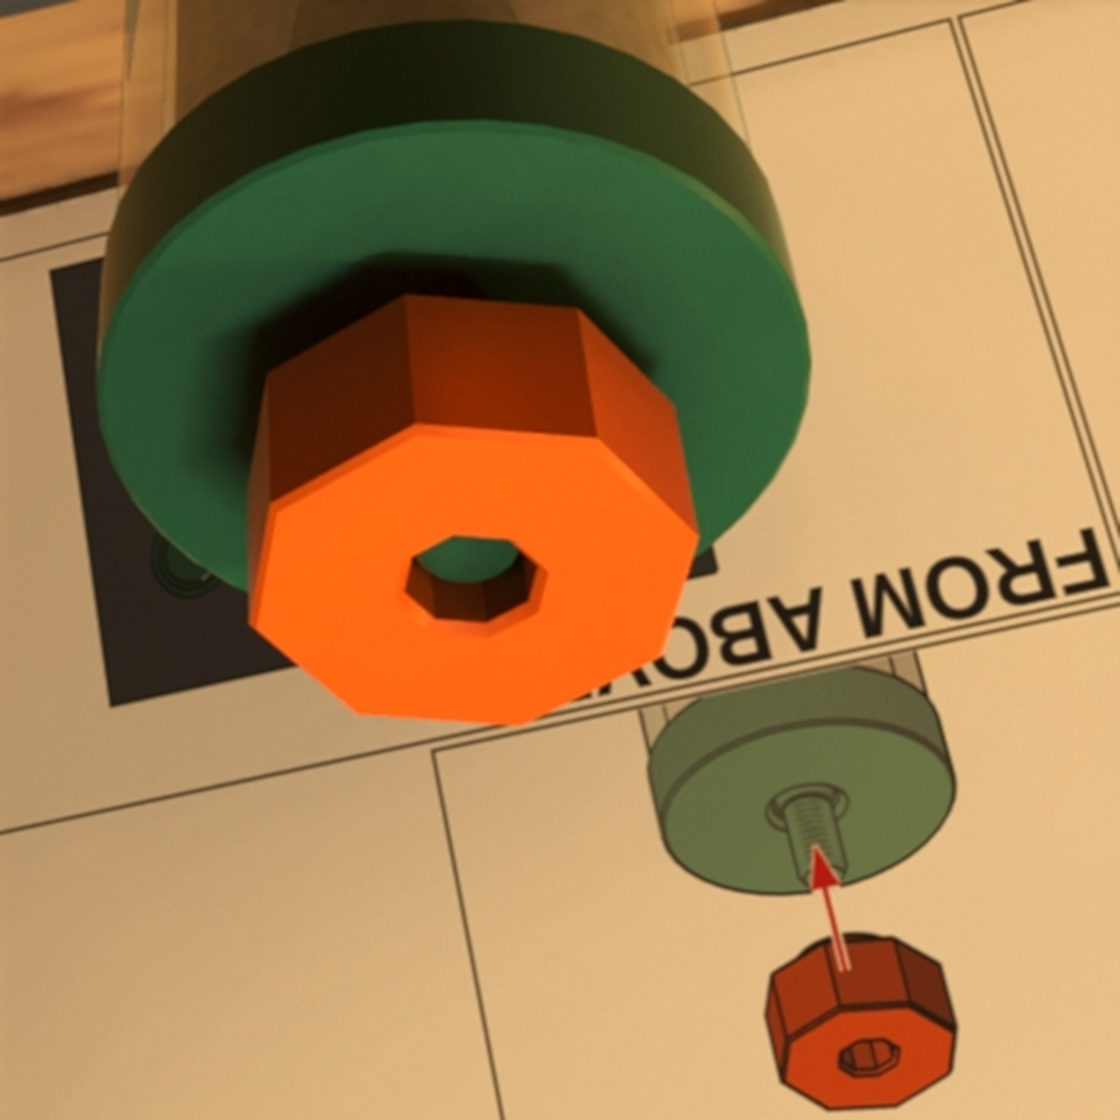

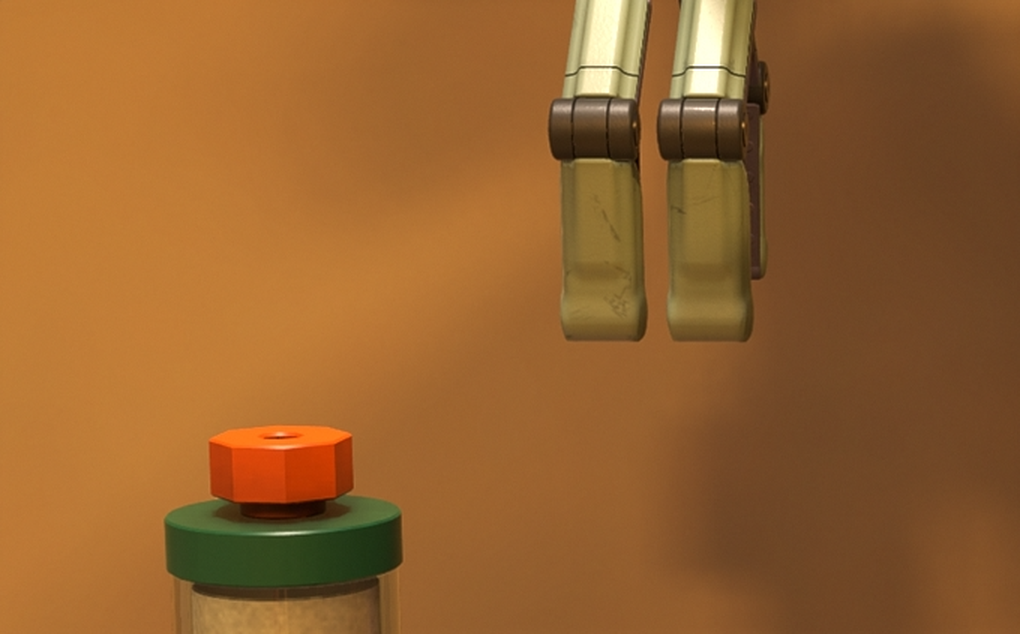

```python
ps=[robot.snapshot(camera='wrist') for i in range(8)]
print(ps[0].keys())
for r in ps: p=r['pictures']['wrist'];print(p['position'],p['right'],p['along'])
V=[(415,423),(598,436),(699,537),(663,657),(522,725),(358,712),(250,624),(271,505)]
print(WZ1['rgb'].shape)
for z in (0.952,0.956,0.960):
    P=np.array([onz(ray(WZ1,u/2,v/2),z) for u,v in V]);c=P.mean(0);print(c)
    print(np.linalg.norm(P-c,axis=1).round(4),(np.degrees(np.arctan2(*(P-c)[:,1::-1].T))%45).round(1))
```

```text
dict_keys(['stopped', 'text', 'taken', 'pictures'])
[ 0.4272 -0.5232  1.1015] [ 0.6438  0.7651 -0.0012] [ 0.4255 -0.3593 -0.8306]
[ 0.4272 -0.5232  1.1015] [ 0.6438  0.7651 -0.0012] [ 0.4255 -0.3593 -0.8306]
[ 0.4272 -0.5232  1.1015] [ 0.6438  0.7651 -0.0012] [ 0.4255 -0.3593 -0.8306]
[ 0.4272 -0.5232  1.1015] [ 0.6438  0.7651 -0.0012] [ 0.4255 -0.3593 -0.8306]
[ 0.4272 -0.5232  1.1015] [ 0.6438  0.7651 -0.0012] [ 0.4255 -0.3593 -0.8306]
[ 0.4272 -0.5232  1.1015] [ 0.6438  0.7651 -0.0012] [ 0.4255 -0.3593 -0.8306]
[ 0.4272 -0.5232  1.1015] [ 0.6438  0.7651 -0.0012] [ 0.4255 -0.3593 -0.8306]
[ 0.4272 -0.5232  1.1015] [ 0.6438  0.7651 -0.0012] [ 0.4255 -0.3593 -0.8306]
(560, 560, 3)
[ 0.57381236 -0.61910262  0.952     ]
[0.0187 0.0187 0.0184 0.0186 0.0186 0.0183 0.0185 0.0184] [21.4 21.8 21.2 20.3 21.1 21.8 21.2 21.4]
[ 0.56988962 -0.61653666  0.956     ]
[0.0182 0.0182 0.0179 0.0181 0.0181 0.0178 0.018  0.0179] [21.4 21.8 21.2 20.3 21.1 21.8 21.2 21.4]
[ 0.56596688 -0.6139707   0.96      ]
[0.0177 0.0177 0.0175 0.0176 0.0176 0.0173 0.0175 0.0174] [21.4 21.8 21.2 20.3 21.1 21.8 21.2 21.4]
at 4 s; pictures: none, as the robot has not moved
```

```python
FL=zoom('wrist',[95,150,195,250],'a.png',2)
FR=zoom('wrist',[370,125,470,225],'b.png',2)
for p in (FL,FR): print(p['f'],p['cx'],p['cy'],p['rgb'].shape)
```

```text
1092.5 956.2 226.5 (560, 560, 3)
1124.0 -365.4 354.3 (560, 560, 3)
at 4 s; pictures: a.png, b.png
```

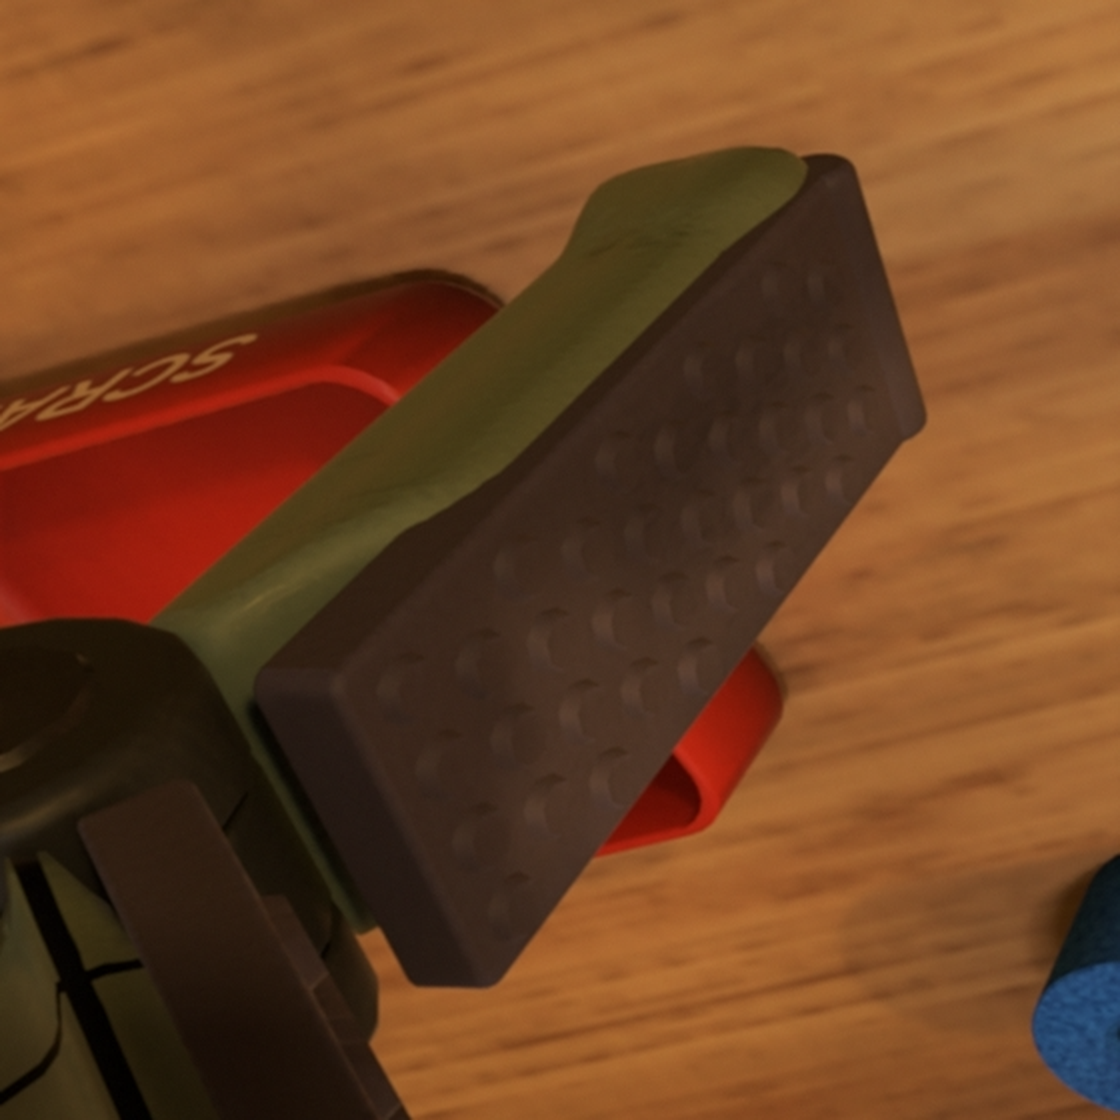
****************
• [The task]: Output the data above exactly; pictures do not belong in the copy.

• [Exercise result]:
```python
ps=[robot.snapshot(camera='wrist') for i in range(8)]
print(ps[0].keys())
for r in ps: p=r['pictures']['wrist'];print(p['position'],p['right'],p['along'])
V=[(415,423),(598,436),(699,537),(663,657),(522,725),(358,712),(250,624),(271,505)]
print(WZ1['rgb'].shape)
for z in (0.952,0.956,0.960):
    P=np.array([onz(ray(WZ1,u/2,v/2),z) for u,v in V]);c=P.mean(0);print(c)
    print(np.linalg.norm(P-c,axis=1).round(4),(np.degrees(np.arctan2(*(P-c)[:,1::-1].T))%45).round(1))
```

```text
dict_keys(['stopped', 'text', 'taken', 'pictures'])
[ 0.4272 -0.5232  1.1015] [ 0.6438  0.7651 -0.0012] [ 0.4255 -0.3593 -0.8306]
[ 0.4272 -0.5232  1.1015] [ 0.6438  0.7651 -0.0012] [ 0.4255 -0.3593 -0.8306]
[ 0.4272 -0.5232  1.1015] [ 0.6438  0.7651 -0.0012] [ 0.4255 -0.3593 -0.8306]
[ 0.4272 -0.5232  1.1015] [ 0.6438  0.7651 -0.0012] [ 0.4255 -0.3593 -0.8306]
[ 0.4272 -0.5232  1.1015] [ 0.6438  0.7651 -0.0012] [ 0.4255 -0.3593 -0.8306]
[ 0.4272 -0.5232  1.1015] [ 0.6438  0.7651 -0.0012] [ 0.4255 -0.3593 -0.8306]
[ 0.4272 -0.5232  1.1015] [ 0.6438  0.7651 -0.0012] [ 0.4255 -0.3593 -0.8306]
[ 0.4272 -0.5232  1.1015] [ 0.6438  0.7651 -0.0012] [ 0.4255 -0.3593 -0.8306]
(560, 560, 3)
[ 0.57381236 -0.61910262  0.952     ]
[0.0187 0.0187 0.0184 0.0186 0.0186 0.0183 0.0185 0.0184] [21.4 21.8 21.2 20.3 21.1 21.8 21.2 21.4]
[ 0.56988962 -0.61653666  0.956     ]
[0.0182 0.0182 0.0179 0.0181 0.0181 0.0178 0.018  0.0179] [21.4 21.8 21.2 20.3 21.1 21.8 21.2 21.4]
[ 0.56596688 -0.6139707   0.96      ]
[0.0177 0.0177 0.0175 0.0176 0.0176 0.0173 0.0175 0.0174] [21.4 21.8 21.2 20.3 21.1 21.8 21.2 21.4]
at 4 s; pictures: none, as the robot has not moved
```

```python
FL=zoom('wrist',[95,150,195,250],'a.png',2)
FR=zoom('wrist',[370,125,470,225],'b.png',2)
for p in (FL,FR): print(p['f'],p['cx'],p['cy'],p['rgb'].shape)
```

```text
1092.5 956.2 226.5 (560, 560, 3)
1124.0 -365.4 354.3 (560, 560, 3)
at 4 s; pictures: a.png, b.png
```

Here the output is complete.